Question

:In Figure 20.121 a bar 11 cm long with a rectangular cross section 3 cm high and 2 cm deep is connected to a 1.2 V battery and an ammeter. The resistance of the copper connecting wires and the ammeter, and the internal resistance of the battery, are all negligible compared to the resistance of the bar.

Using large coils not shown on the diagram, a uniform magnetic field of 1.8 T was applied perpendicular to the bar (out of the page, as shown). A voltmeter was connected across the bar, with the connections across the bar carefully placed directly across from each other.

The mobile charges in the bar have charge +e, their density is $\mathbf{7}\mathbf{\times }{\mathbf{10}}^{\mathbf{23}}\mathbf{/}{\mathbf{\text{m}}}^{\mathbf{\text{3}}}$, and their mobility is $\mathbf{3}\mathbf{\times }{\mathbf{10}}^{\mathbf{-}\mathbf{5}}\mathbf{\left(}\mathbf{\text{m/s}}\mathbf{\right)}\mathbf{/}\mathbf{\left(}\mathbf{\text{V/m}}\mathbf{\right)}$.

Predict the readings of the voltmeter and ammeter, including signs.

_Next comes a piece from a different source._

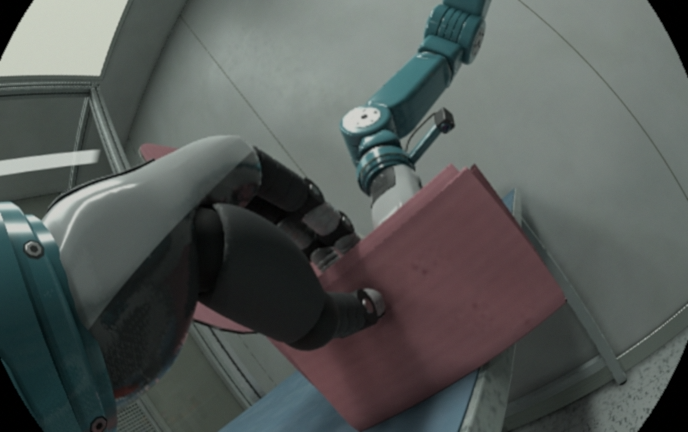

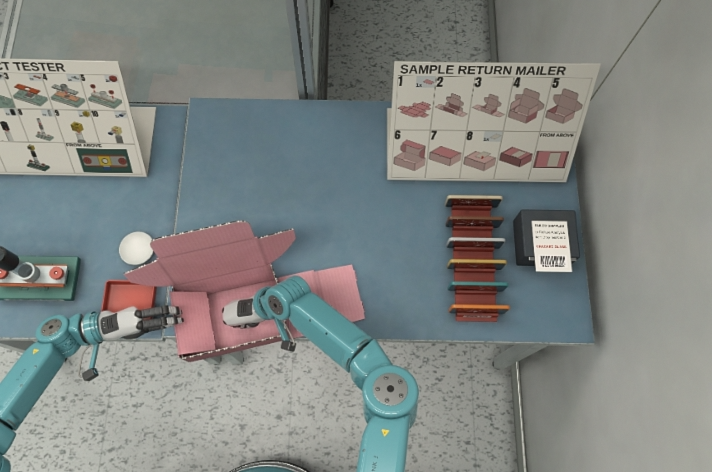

Explain carefully, using diagrams to support your explanation. Remember that a voltmeter reads positive if the + terminal is connected to higher potential, and that an ammeter reads positive if conventional current enters the + terminal.

Short answer

$$\begin{gathered} \left(i\right)I=0.0219A \\ \left(ii\right)V_H=-1.76\times {10}^{-5}Volt \end{gathered}$$

Step-by-step solution

Given Data

$\begin{array}{l}\text{Length,\hspace{0.33em}}L=11\text{\hspace{0.33em}cm}=11\times {10}^{-2}\text{\hspace{0.33em}m}\\ \text{Height}=3\text{\hspace{0.33em}cm=3}\times {10}^{-2}\text{\hspace{0.33em}m}\\ \text{Depth}=2\text{\hspace{0.33em}cm=2}\times {10}^{-2}\text{\hspace{0.33em}m}\\ \text{Voltage}V=1.2\text{\hspace{0.33em}V}\\ \text{Number\hspace{0.33em}of\hspace{0.33em}electrons},n=7\times {10}^{23}{\text{/m}}^{\text{3}}\\ \text{Mobility},\mu =3\times {10}^{-5}\left(\text{m/s}\right)/\left(\text{V/m}\right)\\ B=1.8\text{\hspace{0.33em}T}\\ e=1.6\times {10}^{-19}\text{C}\end{array}$

Concept

Ammeter measures the current flow. Voltmeter measures voltage in electric circuit.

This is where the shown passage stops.